Scandinavian roads too slippery for Beunbazen after all

Remember how Eindhoven Student Automobile Association De Beunbazen was going on a Skandinavisk Vinterekspedision, twenty individuals and nine cars strong? Well, they’re back. Except for one car, that is. Organizer Marthijn Vink says it was an unforgettable adventure. “Gorgeous roads, but slippery as can be.”

photo Benke Verhoef

Driving to the northern lights in nine cars they fixed up themselves, was that really such a good idea? “Definitely,” says Marthijn Vink. “We all survived the trip to Scandinavia. Unfortunately not entirely unscathed, like with previous trips, but it was a huge adventure that led to extraordinarily fantastic moments and a few war stories to tell back at home.”

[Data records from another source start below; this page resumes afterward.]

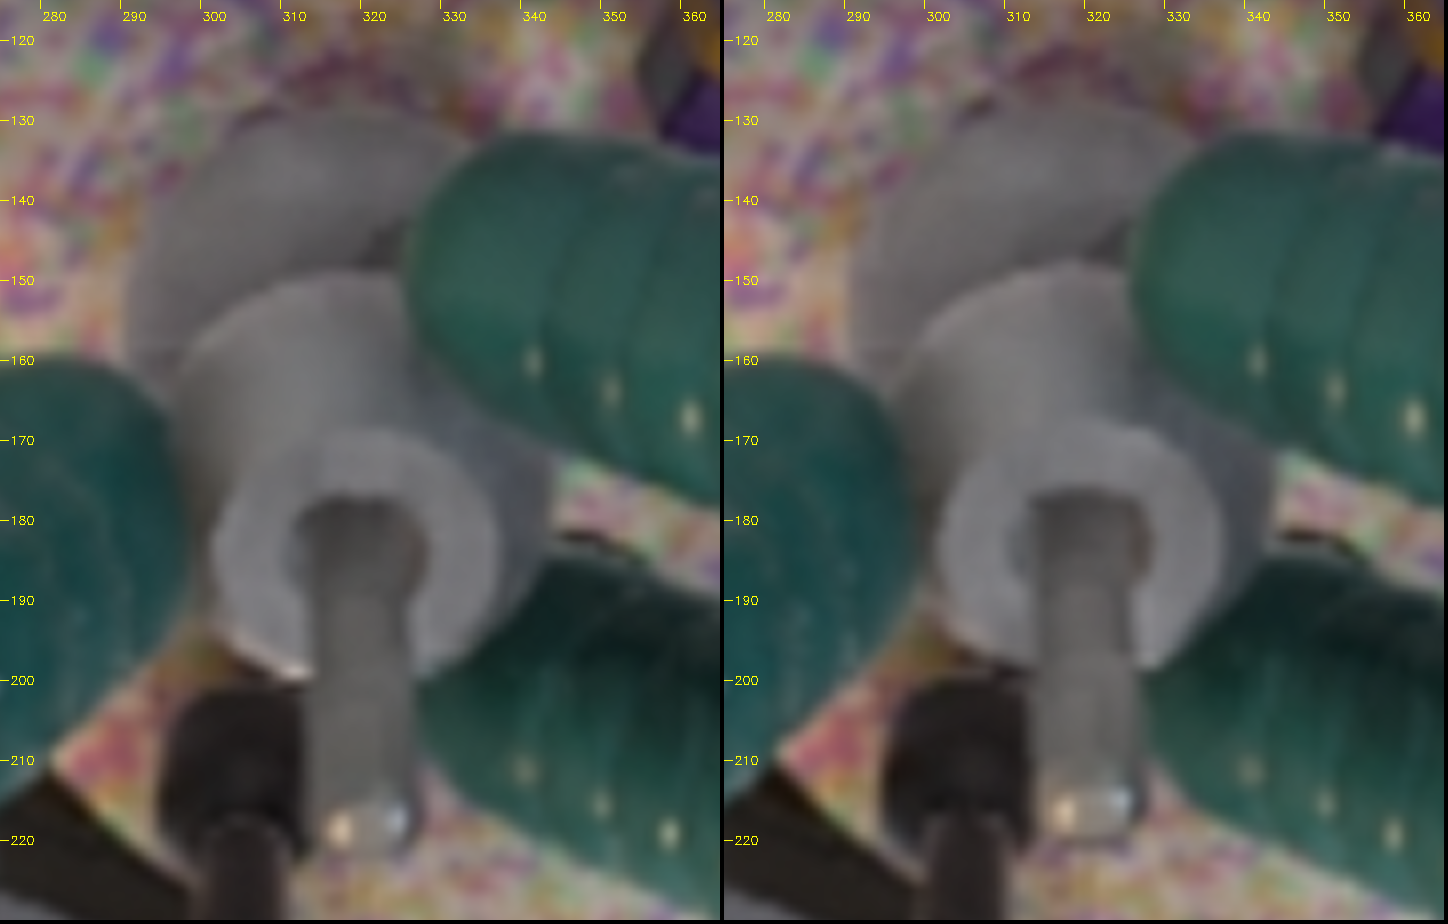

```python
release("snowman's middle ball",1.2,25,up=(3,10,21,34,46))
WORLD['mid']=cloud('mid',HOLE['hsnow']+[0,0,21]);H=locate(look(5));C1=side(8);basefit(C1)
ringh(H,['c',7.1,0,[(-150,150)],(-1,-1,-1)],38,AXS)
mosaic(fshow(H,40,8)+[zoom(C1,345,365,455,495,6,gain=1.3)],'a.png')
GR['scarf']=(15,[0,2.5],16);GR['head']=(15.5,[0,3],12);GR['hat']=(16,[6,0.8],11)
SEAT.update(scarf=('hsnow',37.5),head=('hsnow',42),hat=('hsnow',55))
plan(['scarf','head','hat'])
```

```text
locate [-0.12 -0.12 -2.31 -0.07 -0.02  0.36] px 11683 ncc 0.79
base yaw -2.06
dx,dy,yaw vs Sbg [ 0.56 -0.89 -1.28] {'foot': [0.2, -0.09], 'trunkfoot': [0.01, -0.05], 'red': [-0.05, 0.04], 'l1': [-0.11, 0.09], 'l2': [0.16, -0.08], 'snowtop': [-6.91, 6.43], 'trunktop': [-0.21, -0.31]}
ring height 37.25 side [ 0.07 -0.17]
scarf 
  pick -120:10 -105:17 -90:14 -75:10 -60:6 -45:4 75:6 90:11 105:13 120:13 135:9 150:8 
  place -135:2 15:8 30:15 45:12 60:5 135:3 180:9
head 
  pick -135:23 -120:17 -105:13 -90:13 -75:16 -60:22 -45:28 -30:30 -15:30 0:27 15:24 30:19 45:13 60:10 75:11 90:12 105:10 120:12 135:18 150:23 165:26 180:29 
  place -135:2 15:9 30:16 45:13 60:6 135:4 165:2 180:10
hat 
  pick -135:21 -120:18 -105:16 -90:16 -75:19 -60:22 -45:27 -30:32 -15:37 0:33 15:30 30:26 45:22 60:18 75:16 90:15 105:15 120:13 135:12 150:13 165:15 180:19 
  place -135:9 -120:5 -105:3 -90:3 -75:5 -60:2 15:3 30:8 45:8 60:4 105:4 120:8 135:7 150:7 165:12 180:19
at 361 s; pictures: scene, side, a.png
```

Those war stories are mostly about the cold, slipperiness, and malfunctioning cars. There was one problem the Beunbazen didn’t manage to overcome. The Subaru is still in Sweden for the moment. “Remco and Delano came back by plane. The car will be picked up at some point. They had such bad luck! First, the brake caliper on the front left was rusted stuck. Then the loaner car they were using broke down. A second loaner car brought them back to the Subaru. They managed to get the caliper fixed after all, but then the brake drum on the back right got stuck. The loaner car we ordered for them from the Netherlands never arrived. That’s when they gave up and bought plane tickets. Out of the twenty participants, they’re the only ones that visited the Abba museum. The rest didn’t go to Stockholm.”

Superficial damage

Vink reminisces about the great moments the group had, cooking and spending the evening together. “And nature there is so beautiful and untouched. One disadvantage is that the roads are so slippery. That’s how the Beatle and the Saab ended up hitting barriers of ice and suffering superficial damage, unfortunately.” The pushed-aside snow lies at the side of the road like a frozen snowbank, which is too hard for the bodywork. The Saab has already been fixed by its owner, while the Beatle’s one is busy taking out the dents as we speak.

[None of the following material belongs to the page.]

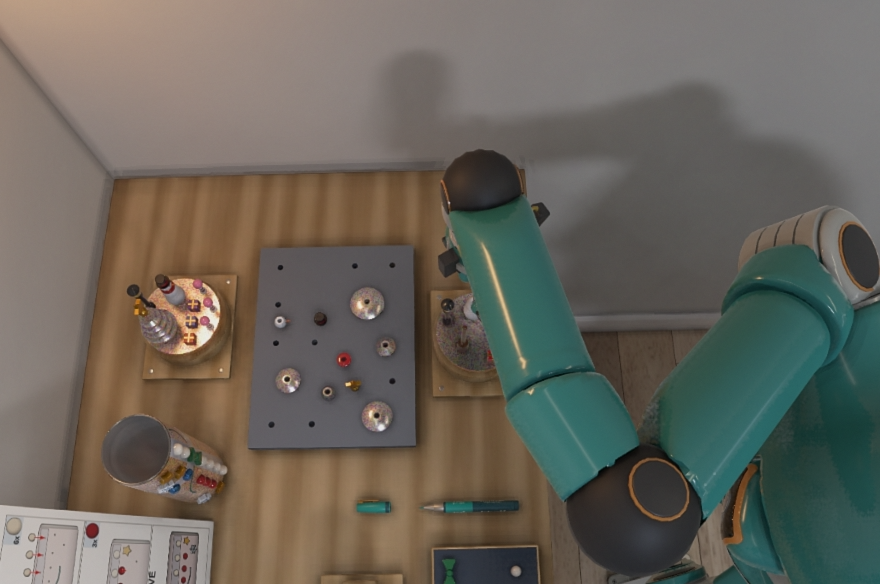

They knew it would be cold, but now they’ve experienced firsthand that you can’t change a CD in a CD player at minus 25 degrees Celsius. And what it’s like to walk to the showers at de Artic Cabins campsite at minus 10 degrees. “But it was totally worth it. We experienced wonderful things, like reindeer in the middle of the road and managing to find a place to sleep late at night.”

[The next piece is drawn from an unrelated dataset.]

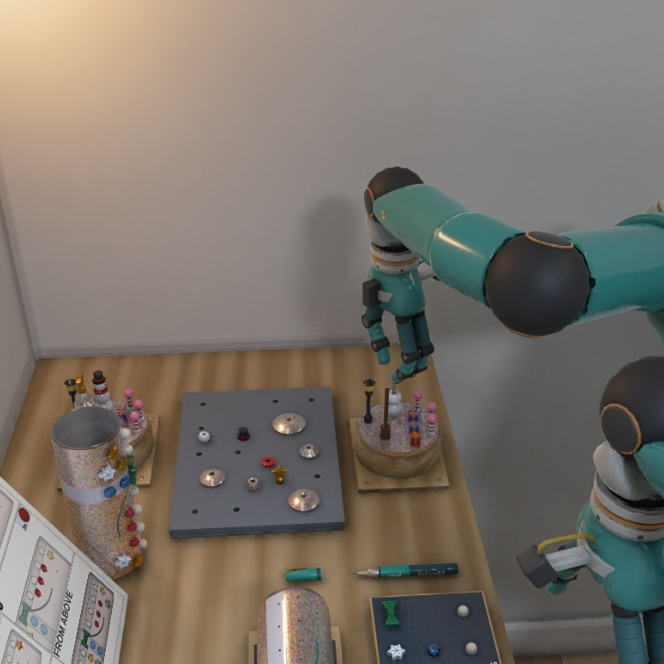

One day, they ‘arrived’ at the accommodations they had booked in Strömstad, only to find out these didn’t exist. “Then we rang the doorbell of a couple, both of whom were aged ninety and luckily spoke English fluently, to ask them to check if any phone number was listed. Which, sadly, wasn’t the case. So then I managed to arrange a B&B for eighteen people between 9 and 10 PM. It was luck rather than skills, but definitely an interesting situation.”

Northern lights

And did you see the northern lights? “Yes, albeit very briefly. Some of us even saw them from a moving car. But it was too cloudy for us to be able to enjoy them for long.” Would you take the trip again? “Absolutely, there’s already talk of maybe going again. But then in electric cars and on spikes!”